Team building for Arena defense is an entirely different process when compared with team building for Arena offense. This is mainly because you won't be wielding your Arena defense team - the game AI will do it for you. Because the AI is deterministic and easy to manipulate, players facing your Arena defense team will have a huge advantage as they will get to set the fight's rhythm, not the AI.

Defense principles

An Arena defense team's goal (normally) isn't to win most of the fights it's involved with.

Indeed, the scoring system does not reward multiple successful defenses - netting a single perfect defense will yield maximum score for the ongoing Arena season.

Instead, an Arena defense team's goal is to land at least one perfect victory over the course of each Arena season.

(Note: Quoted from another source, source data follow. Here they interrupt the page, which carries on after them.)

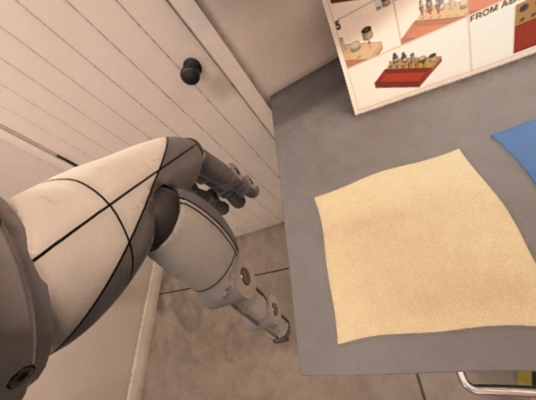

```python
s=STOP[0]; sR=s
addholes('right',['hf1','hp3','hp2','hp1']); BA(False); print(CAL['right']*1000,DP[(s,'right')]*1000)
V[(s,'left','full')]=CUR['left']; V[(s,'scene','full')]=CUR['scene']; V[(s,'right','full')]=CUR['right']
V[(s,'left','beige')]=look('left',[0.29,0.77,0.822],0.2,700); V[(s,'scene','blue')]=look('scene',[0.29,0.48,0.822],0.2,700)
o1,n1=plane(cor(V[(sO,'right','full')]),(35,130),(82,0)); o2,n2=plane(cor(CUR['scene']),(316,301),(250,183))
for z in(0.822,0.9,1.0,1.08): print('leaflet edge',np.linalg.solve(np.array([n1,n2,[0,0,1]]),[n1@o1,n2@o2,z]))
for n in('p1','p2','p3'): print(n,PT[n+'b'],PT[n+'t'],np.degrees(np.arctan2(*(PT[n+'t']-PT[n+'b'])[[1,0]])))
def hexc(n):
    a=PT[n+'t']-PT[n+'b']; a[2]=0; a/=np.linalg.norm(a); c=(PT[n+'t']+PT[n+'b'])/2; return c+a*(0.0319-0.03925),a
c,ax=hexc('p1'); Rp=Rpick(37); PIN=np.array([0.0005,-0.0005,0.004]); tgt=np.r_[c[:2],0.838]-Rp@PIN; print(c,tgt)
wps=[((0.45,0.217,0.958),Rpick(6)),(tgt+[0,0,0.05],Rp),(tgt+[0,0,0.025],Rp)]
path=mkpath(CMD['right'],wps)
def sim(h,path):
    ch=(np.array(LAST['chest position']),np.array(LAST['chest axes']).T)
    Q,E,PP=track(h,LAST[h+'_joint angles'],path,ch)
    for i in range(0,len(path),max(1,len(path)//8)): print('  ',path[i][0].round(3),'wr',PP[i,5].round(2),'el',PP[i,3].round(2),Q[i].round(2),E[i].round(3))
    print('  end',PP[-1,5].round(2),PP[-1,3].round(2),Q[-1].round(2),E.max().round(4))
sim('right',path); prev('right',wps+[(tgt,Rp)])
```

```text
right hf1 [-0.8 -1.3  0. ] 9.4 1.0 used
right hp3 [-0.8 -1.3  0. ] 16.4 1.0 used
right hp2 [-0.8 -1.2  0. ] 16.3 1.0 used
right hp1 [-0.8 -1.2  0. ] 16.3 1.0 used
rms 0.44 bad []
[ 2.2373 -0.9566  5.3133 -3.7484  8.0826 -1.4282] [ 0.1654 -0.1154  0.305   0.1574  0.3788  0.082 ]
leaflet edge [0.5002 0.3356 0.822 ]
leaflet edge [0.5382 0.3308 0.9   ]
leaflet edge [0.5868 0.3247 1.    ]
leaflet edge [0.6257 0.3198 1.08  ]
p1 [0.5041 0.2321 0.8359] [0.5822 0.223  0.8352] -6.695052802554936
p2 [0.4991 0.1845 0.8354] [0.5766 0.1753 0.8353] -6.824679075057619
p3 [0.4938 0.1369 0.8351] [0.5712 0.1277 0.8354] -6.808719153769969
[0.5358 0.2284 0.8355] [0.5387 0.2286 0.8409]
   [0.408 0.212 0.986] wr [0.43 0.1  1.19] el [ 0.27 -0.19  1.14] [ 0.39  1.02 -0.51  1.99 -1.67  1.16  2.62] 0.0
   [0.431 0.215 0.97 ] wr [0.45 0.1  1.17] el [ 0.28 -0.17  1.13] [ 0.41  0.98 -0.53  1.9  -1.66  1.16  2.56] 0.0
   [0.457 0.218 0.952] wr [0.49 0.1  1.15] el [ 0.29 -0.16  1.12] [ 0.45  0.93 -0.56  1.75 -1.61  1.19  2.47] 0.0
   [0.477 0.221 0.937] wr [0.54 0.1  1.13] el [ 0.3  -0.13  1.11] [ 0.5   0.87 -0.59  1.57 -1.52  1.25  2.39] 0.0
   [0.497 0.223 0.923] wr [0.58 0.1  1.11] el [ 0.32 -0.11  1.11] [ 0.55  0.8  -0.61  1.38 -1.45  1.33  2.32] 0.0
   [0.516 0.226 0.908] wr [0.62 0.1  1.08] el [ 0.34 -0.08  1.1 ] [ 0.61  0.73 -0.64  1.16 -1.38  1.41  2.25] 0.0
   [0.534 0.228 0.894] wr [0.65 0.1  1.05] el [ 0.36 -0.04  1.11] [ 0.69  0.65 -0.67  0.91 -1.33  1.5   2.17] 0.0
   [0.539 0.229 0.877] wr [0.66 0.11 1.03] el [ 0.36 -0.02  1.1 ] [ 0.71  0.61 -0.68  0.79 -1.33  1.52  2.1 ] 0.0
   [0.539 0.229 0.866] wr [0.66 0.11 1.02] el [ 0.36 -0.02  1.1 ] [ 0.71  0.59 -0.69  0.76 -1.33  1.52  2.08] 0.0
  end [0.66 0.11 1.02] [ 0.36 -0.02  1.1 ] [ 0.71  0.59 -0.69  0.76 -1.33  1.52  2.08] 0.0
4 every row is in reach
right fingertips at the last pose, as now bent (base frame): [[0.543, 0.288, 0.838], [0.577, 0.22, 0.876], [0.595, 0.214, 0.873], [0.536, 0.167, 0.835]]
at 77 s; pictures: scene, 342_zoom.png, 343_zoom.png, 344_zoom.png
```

There are two ways to achieve a perfect victory: player forfeiture and total annihilation with minimal losses. As total annihilation is basically never going to happen against high-level players, player forfeiture is the more likely scoring source for defense.

Player forfeiture happens because giving up a failed match (i.e. a match where at least one unit was lost by the attacking player) consumes less resources than winning it. Giving up immediately breaks the scoring chain, which means the next Arena battle will occur in a new, clean scoring chain. On the other hand, keeping on fighting after losing an unit will keep the scoring chain going with a suboptimal score, which most high-level players don't desire.

Thus, your main goal when building an Arena defense team will be to have said team break attacking players' scoring chains by landing kills while under the AI's control. Forget about building balanced teams you'd actually want to wield for Arena offense, you're aiming for fluke kills and this means running fluke teams you wouldn't want to face in Arena offense.

Gimmick vs sheer power

There are two main strategies to score fluke defensive kills - either run a team so powerful its opponents will have a hard time safely taking it out (sheer power team), or run a team with gimmicky units specialized to target a couple units common in the meta (gimmick team).

Sheer power is relatively straightforward in terms of unit selection. Pick differently colored units among the EX-level and A-level threats, and you have a team (doubling the green slot is probably a good idea in the currently blue Arena offense meta). If you can't fill all four slots, go for a gimmick team instead.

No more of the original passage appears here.